A. Musical Mondays have been with us from the beginning – 26 years ago – when the outdoor stage was built even before we opened our first gallery show! In 2020 we added Fridays with Johnny Hoy and the Bluefish. People felt safe gathering outside, bringing their pizza and wine to this gorgeous campus – the highest point in Oak Bluffs. It doesn’t get better than that!

Q. But wait...there’s more! Featherstone partners with Martha’s Vineyard Film Society for movies under the stars on Wednesday evenings.

A. Again, 26 years ago, Film Society director Richard Paradise started showing movies here on the outdoor stage on a big white sheet. Of course, he moved on to the Katherine Cornell and now the Film Center in Vineyard Haven. It’s a great collaboration.

Q. What continues to surprise you about the summer season here at Featherstone?

A. We love all the people who come here from all over the world. It’s such an incredible opportunity to meet people who speak different languages, but art is universal and that is the universal language. Once you jump into a summer camp and put a paint brush in a child’s hand, they can create their own world.

Q. Featherstone’s long support of young artists at the Martha’s Vineyard Regional High School through exhibitions and scholarships has produced many talented, working artists. I know you love all your children equally, but is there one of those young people that came up through here that embodies the mission of Featherstone?

A. Absolutely! It’s Ray Ewing who is a phenomenal photographer at the Vineyard Gazette. We have a video on our website where Ray talks about how he spent his afternoons here at Featherstone and that he would walk from the high school through the woods to Featherstone.
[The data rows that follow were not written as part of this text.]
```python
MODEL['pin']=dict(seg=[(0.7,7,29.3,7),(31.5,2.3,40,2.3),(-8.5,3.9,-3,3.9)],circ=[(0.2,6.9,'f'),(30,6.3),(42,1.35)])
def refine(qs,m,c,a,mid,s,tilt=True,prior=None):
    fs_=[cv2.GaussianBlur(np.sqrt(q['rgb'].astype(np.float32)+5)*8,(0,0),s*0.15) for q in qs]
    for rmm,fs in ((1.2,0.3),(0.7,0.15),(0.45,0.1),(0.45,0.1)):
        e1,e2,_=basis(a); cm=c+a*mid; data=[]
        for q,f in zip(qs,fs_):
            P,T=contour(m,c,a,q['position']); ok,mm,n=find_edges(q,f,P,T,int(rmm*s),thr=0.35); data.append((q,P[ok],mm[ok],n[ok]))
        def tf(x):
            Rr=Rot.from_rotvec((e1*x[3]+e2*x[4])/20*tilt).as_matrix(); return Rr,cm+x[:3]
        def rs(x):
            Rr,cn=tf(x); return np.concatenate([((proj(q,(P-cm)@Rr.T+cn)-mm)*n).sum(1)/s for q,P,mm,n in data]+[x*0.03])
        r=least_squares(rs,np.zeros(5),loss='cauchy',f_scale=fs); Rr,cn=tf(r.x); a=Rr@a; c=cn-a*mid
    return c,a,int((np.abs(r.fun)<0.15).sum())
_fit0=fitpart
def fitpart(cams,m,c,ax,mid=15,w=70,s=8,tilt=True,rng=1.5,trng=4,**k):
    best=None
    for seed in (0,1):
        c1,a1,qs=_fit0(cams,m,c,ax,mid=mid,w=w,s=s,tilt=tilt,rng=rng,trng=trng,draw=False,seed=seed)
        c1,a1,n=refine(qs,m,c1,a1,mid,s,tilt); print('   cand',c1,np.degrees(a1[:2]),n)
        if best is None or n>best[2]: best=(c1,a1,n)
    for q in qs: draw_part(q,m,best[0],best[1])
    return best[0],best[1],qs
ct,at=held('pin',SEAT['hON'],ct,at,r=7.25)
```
He said that since that experience, he has never not had a camera in his hand. To me that’s what it’s all about.

Jeanna Shepard

Q. Adults can have that same experience!

A. I can tell that same story for instance about Debbie Hale who is teaching right now in pottery. She had a professional career at a law firm here on the Island and as she was retiring, she discovered Featherstone and decided to take a ceramics class. She fell so in love with it that she now has her own business, shows all over the Island, and she is one of our most popular ceramic art teachers. This is lifelong learning at its best. It’s never too late to pick up the arts.

Q. Tell me about the art installations planned for July and August?

A. We have two great curated shows coming up. In July it is a second-year pop-up with the A Gallery [formerly of Oak Bluffs]. We love our collaboration with Tanya Augoustinos to show the contemporary artists who have remained loyal to her. In August we have an incredible show curated by Adrienne Childs. She is an adjunct curator at The Phillips Collection in D.C. and she has grown up here on Martha’s Vineyard. She is doing a show called Imagine: Celebrating Black Female Creativity that will show work by black women artists from all over the country. Whenever we can we have the opportunity to bring a discipline or a group of artists to the Island – which we think will enrich the community – that’s what we try to do.

 

For more information and to register for classes, visit Featherstoneart.org.


Sissy Biggers is a long time television journalist now living full-time in Oak Bluffs and working across different media to contribute to many Island organizations.